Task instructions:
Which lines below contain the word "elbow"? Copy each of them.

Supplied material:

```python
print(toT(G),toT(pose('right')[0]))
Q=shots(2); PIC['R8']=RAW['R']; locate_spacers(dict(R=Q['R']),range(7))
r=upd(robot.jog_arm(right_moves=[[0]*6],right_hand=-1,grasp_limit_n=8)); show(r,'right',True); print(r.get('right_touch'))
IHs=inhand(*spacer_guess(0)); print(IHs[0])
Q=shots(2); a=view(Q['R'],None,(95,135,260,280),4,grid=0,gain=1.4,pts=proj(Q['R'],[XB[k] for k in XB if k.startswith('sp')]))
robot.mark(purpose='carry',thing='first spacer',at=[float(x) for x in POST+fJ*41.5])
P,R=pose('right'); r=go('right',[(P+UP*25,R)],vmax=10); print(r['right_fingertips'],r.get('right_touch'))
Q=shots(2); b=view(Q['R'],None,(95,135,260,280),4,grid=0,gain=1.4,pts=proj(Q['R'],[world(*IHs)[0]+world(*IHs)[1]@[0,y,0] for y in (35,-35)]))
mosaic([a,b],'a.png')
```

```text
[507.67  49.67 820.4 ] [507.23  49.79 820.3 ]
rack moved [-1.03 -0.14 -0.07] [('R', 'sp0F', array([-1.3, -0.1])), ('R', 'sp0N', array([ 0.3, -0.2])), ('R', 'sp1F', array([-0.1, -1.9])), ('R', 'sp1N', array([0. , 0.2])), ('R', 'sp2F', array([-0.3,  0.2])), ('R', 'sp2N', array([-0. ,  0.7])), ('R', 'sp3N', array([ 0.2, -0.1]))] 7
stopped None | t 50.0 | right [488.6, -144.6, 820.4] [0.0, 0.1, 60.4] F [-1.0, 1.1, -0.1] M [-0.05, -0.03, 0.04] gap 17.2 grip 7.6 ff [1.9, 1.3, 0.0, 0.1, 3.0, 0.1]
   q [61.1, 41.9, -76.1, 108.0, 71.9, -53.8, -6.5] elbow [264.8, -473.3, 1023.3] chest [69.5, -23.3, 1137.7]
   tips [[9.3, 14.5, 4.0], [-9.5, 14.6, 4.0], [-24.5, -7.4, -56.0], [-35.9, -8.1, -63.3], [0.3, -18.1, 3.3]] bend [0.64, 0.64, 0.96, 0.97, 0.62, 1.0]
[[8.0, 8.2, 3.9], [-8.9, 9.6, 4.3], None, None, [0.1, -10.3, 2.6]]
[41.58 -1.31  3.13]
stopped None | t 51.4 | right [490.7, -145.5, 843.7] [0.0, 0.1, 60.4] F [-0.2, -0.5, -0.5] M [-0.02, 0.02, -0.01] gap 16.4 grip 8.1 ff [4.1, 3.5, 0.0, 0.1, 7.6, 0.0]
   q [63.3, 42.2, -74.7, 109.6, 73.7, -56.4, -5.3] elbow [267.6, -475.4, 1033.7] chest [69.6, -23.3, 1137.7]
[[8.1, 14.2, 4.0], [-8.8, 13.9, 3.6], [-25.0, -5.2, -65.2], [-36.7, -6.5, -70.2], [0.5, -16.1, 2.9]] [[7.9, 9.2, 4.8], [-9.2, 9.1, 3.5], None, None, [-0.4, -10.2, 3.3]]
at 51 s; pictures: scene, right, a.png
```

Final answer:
   q [61.1, 41.9, -76.1, 108.0, 71.9, -53.8, -6.5] elbow [264.8, -473.3, 1023.3] chest [69.5, -23.3, 1137.7]
   q [63.3, 42.2, -74.7, 109.6, 73.7, -56.4, -5.3] elbow [267.6, -475.4, 1033.7] chest [69.6, -23.3, 1137.7]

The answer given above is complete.